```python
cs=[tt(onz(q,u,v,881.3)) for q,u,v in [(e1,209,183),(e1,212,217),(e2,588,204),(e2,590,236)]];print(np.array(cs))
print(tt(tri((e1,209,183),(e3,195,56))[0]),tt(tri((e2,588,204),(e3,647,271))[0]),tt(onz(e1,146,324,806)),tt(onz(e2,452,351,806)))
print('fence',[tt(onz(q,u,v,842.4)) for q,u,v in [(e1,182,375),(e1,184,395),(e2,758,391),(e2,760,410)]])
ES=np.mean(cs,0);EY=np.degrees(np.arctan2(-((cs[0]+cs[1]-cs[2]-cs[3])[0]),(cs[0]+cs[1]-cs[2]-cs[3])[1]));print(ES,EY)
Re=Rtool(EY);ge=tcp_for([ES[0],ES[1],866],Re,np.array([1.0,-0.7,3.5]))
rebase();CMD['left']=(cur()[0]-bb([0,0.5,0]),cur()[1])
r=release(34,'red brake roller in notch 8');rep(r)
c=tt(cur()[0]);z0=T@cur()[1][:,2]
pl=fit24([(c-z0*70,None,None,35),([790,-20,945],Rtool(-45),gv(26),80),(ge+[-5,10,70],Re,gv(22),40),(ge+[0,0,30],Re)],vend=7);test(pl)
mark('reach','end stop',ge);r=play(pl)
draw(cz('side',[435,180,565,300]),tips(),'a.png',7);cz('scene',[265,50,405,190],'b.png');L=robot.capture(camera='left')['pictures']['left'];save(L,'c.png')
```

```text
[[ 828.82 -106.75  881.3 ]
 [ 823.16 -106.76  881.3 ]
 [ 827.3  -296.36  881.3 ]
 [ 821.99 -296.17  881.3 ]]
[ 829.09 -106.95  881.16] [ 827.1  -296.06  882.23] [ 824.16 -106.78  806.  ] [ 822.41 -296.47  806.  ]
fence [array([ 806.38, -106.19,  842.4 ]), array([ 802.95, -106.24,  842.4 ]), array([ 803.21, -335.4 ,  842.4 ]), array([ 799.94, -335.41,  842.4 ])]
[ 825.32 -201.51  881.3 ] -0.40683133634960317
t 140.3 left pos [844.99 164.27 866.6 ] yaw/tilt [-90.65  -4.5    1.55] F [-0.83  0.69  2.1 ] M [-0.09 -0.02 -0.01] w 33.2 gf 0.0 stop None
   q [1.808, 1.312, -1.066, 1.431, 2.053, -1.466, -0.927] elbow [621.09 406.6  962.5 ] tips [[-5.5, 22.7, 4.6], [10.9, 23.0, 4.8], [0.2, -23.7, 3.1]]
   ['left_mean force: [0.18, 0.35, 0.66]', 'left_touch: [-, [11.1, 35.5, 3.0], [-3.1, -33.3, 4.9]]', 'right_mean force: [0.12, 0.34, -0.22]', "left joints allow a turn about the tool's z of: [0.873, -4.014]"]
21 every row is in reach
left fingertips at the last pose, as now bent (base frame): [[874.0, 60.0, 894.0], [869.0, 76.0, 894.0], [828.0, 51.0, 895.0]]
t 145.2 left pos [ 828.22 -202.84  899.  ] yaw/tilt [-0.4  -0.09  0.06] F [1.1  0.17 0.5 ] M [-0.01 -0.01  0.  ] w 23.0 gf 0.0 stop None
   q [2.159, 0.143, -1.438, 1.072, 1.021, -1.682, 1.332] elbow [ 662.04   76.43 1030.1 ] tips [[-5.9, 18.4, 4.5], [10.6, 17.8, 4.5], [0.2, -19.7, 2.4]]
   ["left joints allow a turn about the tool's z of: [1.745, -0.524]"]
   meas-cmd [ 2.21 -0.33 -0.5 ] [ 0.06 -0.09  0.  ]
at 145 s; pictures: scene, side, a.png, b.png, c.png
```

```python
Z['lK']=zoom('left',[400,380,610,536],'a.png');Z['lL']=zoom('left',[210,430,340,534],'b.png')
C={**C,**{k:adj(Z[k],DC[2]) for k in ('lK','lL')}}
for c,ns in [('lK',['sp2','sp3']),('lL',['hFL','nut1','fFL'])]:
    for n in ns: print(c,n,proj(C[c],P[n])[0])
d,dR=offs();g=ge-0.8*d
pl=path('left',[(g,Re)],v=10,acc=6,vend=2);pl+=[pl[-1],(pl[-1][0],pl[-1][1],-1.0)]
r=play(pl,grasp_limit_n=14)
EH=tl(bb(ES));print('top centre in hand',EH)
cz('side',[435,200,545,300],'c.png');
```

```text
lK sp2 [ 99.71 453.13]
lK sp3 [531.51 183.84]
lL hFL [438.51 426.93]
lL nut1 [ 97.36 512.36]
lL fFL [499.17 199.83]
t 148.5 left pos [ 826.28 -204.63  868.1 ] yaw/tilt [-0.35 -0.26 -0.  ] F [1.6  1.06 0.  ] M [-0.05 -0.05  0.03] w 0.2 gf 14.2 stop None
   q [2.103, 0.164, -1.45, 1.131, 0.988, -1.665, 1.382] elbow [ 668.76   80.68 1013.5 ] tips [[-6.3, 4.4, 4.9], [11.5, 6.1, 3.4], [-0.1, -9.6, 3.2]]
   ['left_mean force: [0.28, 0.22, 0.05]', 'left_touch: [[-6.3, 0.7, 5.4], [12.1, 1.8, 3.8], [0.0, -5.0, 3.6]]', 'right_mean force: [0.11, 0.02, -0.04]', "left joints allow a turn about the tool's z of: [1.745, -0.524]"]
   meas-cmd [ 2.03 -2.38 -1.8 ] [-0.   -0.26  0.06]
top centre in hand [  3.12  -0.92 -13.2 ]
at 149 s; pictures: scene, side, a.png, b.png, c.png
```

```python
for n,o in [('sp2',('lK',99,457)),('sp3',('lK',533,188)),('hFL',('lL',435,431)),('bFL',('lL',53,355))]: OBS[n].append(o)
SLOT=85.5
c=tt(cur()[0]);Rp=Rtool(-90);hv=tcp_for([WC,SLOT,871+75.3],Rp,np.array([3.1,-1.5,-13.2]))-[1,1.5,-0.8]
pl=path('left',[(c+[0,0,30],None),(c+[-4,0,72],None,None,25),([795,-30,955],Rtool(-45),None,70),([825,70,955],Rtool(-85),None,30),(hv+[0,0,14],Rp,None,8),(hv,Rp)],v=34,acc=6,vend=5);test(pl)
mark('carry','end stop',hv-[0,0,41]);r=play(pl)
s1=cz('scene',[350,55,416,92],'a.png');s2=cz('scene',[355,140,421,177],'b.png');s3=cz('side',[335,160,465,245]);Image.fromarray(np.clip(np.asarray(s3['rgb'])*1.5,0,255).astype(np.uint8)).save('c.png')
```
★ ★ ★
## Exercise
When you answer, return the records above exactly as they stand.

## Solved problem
```python
cs=[tt(onz(q,u,v,881.3)) for q,u,v in [(e1,209,183),(e1,212,217),(e2,588,204),(e2,590,236)]];print(np.array(cs))
print(tt(tri((e1,209,183),(e3,195,56))[0]),tt(tri((e2,588,204),(e3,647,271))[0]),tt(onz(e1,146,324,806)),tt(onz(e2,452,351,806)))
print('fence',[tt(onz(q,u,v,842.4)) for q,u,v in [(e1,182,375),(e1,184,395),(e2,758,391),(e2,760,410)]])
ES=np.mean(cs,0);EY=np.degrees(np.arctan2(-((cs[0]+cs[1]-cs[2]-cs[3])[0]),(cs[0]+cs[1]-cs[2]-cs[3])[1]));print(ES,EY)
Re=Rtool(EY);ge=tcp_for([ES[0],ES[1],866],Re,np.array([1.0,-0.7,3.5]))
rebase();CMD['left']=(cur()[0]-bb([0,0.5,0]),cur()[1])
r=release(34,'red brake roller in notch 8');rep(r)
c=tt(cur()[0]);z0=T@cur()[1][:,2]
pl=fit24([(c-z0*70,None,None,35),([790,-20,945],Rtool(-45),gv(26),80),(ge+[-5,10,70],Re,gv(22),40),(ge+[0,0,30],Re)],vend=7);test(pl)
mark('reach','end stop',ge);r=play(pl)
draw(cz('side',[435,180,565,300]),tips(),'a.png',7);cz('scene',[265,50,405,190],'b.png');L=robot.capture(camera='left')['pictures']['left'];save(L,'c.png')
```

```text
[[ 828.82 -106.75  881.3 ]
 [ 823.16 -106.76  881.3 ]
 [ 827.3  -296.36  881.3 ]
 [ 821.99 -296.17  881.3 ]]
[ 829.09 -106.95  881.16] [ 827.1  -296.06  882.23] [ 824.16 -106.78  806.  ] [ 822.41 -296.47  806.  ]
fence [array([ 806.38, -106.19,  842.4 ]), array([ 802.95, -106.24,  842.4 ]), array([ 803.21, -335.4 ,  842.4 ]), array([ 799.94, -335.41,  842.4 ])]
[ 825.32 -201.51  881.3 ] -0.40683133634960317
t 140.3 left pos [844.99 164.27 866.6 ] yaw/tilt [-90.65  -4.5    1.55] F [-0.83  0.69  2.1 ] M [-0.09 -0.02 -0.01] w 33.2 gf 0.0 stop None
   q [1.808, 1.312, -1.066, 1.431, 2.053, -1.466, -0.927] elbow [621.09 406.6  962.5 ] tips [[-5.5, 22.7, 4.6], [10.9, 23.0, 4.8], [0.2, -23.7, 3.1]]
   ['left_mean force: [0.18, 0.35, 0.66]', 'left_touch: [-, [11.1, 35.5, 3.0], [-3.1, -33.3, 4.9]]', 'right_mean force: [0.12, 0.34, -0.22]', "left joints allow a turn about the tool's z of: [0.873, -4.014]"]
21 every row is in reach
left fingertips at the last pose, as now bent (base frame): [[874.0, 60.0, 894.0], [869.0, 76.0, 894.0], [828.0, 51.0, 895.0]]
t 145.2 left pos [ 828.22 -202.84  899.  ] yaw/tilt [-0.4  -0.09  0.06] F [1.1  0.17 0.5 ] M [-0.01 -0.01  0.  ] w 23.0 gf 0.0 stop None
   q [2.159, 0.143, -1.438, 1.072, 1.021, -1.682, 1.332] elbow [ 662.04   76.43 1030.1 ] tips [[-5.9, 18.4, 4.5], [10.6, 17.8, 4.5], [0.2, -19.7, 2.4]]
   ["left joints allow a turn about the tool's z of: [1.745, -0.524]"]
   meas-cmd [ 2.21 -0.33 -0.5 ] [ 0.06 -0.09  0.  ]
at 145 s; pictures: scene, side, a.png, b.png, c.png
```

```python
Z['lK']=zoom('left',[400,380,610,536],'a.png');Z['lL']=zoom('left',[210,430,340,534],'b.png')
C={**C,**{k:adj(Z[k],DC[2]) for k in ('lK','lL')}}
for c,ns in [('lK',['sp2','sp3']),('lL',['hFL','nut1','fFL'])]:
    for n in ns: print(c,n,proj(C[c],P[n])[0])
d,dR=offs();g=ge-0.8*d
pl=path('left',[(g,Re)],v=10,acc=6,vend=2);pl+=[pl[-1],(pl[-1][0],pl[-1][1],-1.0)]
r=play(pl,grasp_limit_n=14)
EH=tl(bb(ES));print('top centre in hand',EH)
cz('side',[435,200,545,300],'c.png');
```

```text
lK sp2 [ 99.71 453.13]
lK sp3 [531.51 183.84]
lL hFL [438.51 426.93]
lL nut1 [ 97.36 512.36]
lL fFL [499.17 199.83]
t 148.5 left pos [ 826.28 -204.63  868.1 ] yaw/tilt [-0.35 -0.26 -0.  ] F [1.6  1.06 0.  ] M [-0.05 -0.05  0.03] w 0.2 gf 14.2 stop None
   q [2.103, 0.164, -1.45, 1.131, 0.988, -1.665, 1.382] elbow [ 668.76   80.68 1013.5 ] tips [[-6.3, 4.4, 4.9], [11.5, 6.1, 3.4], [-0.1, -9.6, 3.2]]
   ['left_mean force: [0.28, 0.22, 0.05]', 'left_touch: [[-6.3, 0.7, 5.4], [12.1, 1.8, 3.8], [0.0, -5.0, 3.6]]', 'right_mean force: [0.11, 0.02, -0.04]', "left joints allow a turn about the tool's z of: [1.745, -0.524]"]
   meas-cmd [ 2.03 -2.38 -1.8 ] [-0.   -0.26  0.06]
top centre in hand [  3.12  -0.92 -13.2 ]
at 149 s; pictures: scene, side, a.png, b.png, c.png
```

```python
for n,o in [('sp2',('lK',99,457)),('sp3',('lK',533,188)),('hFL',('lL',435,431)),('bFL',('lL',53,355))]: OBS[n].append(o)
SLOT=85.5
c=tt(cur()[0]);Rp=Rtool(-90);hv=tcp_for([WC,SLOT,871+75.3],Rp,np.array([3.1,-1.5,-13.2]))-[1,1.5,-0.8]
pl=path('left',[(c+[0,0,30],None),(c+[-4,0,72],None,None,25),([795,-30,955],Rtool(-45),None,70),([825,70,955],Rtool(-85),None,30),(hv+[0,0,14],Rp,None,8),(hv,Rp)],v=34,acc=6,vend=5);test(pl)
mark('carry','end stop',hv-[0,0,41]);r=play(pl)
s1=cz('scene',[350,55,416,92],'a.png');s2=cz('scene',[355,140,421,177],'b.png');s3=cz('side',[335,160,465,245]);Image.fromarray(np.clip(np.asarray(s3['rgb'])*1.5,0,255).astype(np.uint8)).save('c.png')
```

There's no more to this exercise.